Etat chronique de poésie 1068

Publié le 05 décembre 2010 par Xavierlaine081

1068 

Dans un grand cliquetis de clefs et de portes blindées, on entre. Sans un mot, on dépose quelque chose sur la table blanche, dans l’assiette blanche.On sort. 

Tu n’as rien entendu, même pas ouvert tes paupières.
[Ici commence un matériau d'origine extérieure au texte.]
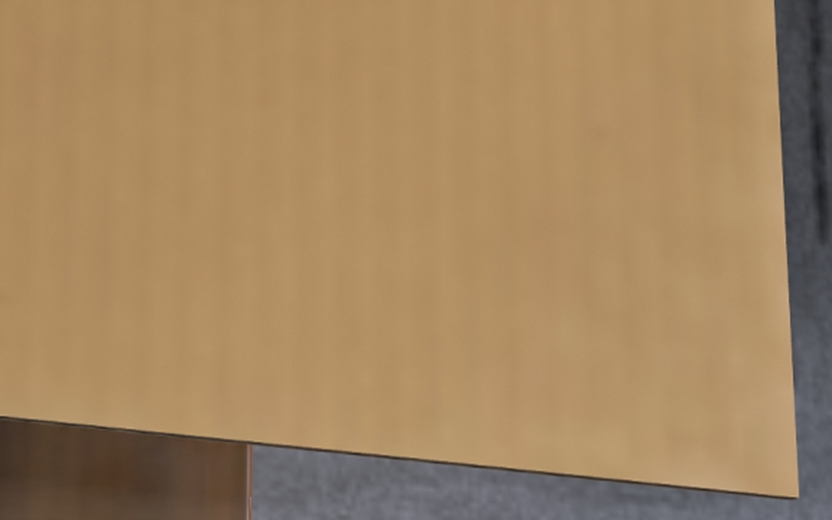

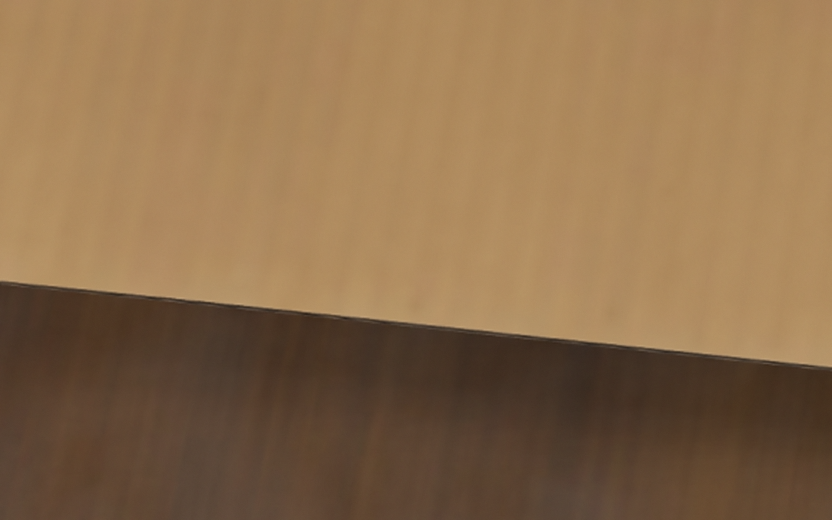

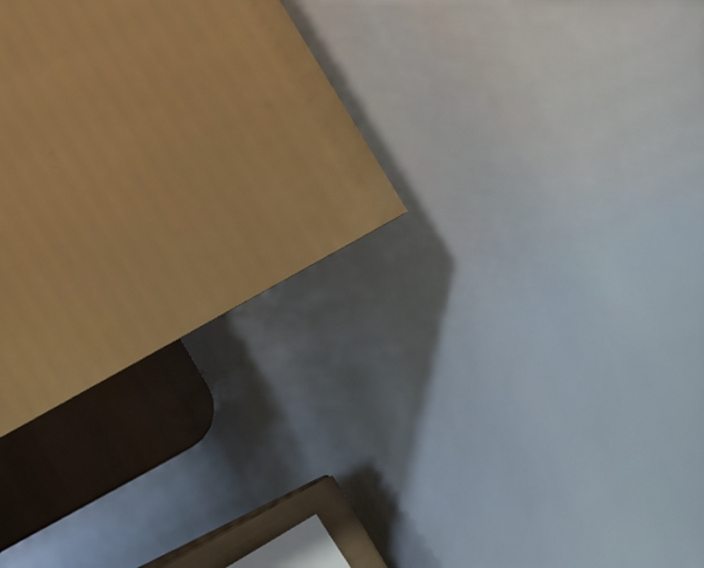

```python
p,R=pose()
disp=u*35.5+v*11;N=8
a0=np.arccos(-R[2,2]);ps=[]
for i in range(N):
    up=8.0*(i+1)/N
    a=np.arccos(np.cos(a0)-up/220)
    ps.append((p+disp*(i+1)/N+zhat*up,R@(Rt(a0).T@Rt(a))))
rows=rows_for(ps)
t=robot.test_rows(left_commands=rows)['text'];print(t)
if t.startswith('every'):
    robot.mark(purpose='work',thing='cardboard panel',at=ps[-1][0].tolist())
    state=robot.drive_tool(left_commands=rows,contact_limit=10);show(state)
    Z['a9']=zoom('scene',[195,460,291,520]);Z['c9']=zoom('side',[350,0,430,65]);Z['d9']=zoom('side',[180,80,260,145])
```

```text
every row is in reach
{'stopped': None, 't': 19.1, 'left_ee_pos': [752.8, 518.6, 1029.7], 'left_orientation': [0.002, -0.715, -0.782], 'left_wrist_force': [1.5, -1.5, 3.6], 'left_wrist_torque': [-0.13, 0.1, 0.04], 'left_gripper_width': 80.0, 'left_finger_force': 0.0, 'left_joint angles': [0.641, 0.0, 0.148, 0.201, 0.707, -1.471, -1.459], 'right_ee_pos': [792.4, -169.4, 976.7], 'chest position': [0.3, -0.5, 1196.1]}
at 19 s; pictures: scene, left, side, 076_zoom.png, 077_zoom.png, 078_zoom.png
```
Tout est si loin de toi désormais. Tu te lèves avec lenteur, tardes à ouvrir tes yeux qui ne servent pas à grand-chose, dans l’univers livide qui est le tien.

Assis devant le brouet, il te faut une force colossale pour soulever l’assiette et la porter à ta bouche. 

Dans ce temps infini que tu occupes à tenter ce seul geste qui t’es encore accordé, quelque chose se met en route dont tu ignores les ressorts. 

« Je me souviens. 

C’était au début. 

Mais c’était quand le début ?

Très rapidement, 

J’avais perdu la notion du temps. 

Alors, pour me rattacher à quelque chose, 

Je mesurais à la longueur de mes pas, 

puis de mes pieds, 

puis de mes orteils, 

et je recommençais avec mon bras, 

mon avant-bras, 

ma main,

mes doigts. 

Je mesurais l’espace. 

Tout y passait : 

La largeur de mon grabat, 

Puis sa longueur, 

Puis sa hauteur. 

Je procédais ainsi avec les rares objets présents, 

Mes compagnons d’infortune. 

Je passais ensuite à la distance qui les séparait. 

Je cherchais à me situer dans ma cellule. 

Combien de temps ça m’a pris ? 

Je ne sais.

Ce dont je suis sûr, 

C’est d’avoir recommencé, 

Car je me perdais. 

C’est pas grand pourtant. 

Mais je me perdais… » 

Tu ris tout seul, penché au-dessus de cette table, scellée au beau milieu de la pièce. 

Ton esprit s’évade : il te vois monter sur la table qui se découvre des pieds télescopiques. 

Tu montes ainsi jusqu’à la fenêtre et les nuées noires qui s’y dessinent, à cet instant (mais que vaut l’instant sans passé ni avenir ?). 

Tes mains passent à travers la vitre hermétiquement close, mais tes yeux, eux , restent dans le blanc informe de ta prison. 

Te voilà passé à ce stade ultime avant que tout bascule : tu peux encore tenter l’évasion par l’esprit, mais tes organes, eux conservent les chaînes et ne peuvent quitter l’espace restreint de ton confinement. 

C’était juste avant que tu ne daignes plus te lever du tout, la partie physique de ton être ayant déserté de toute espérance.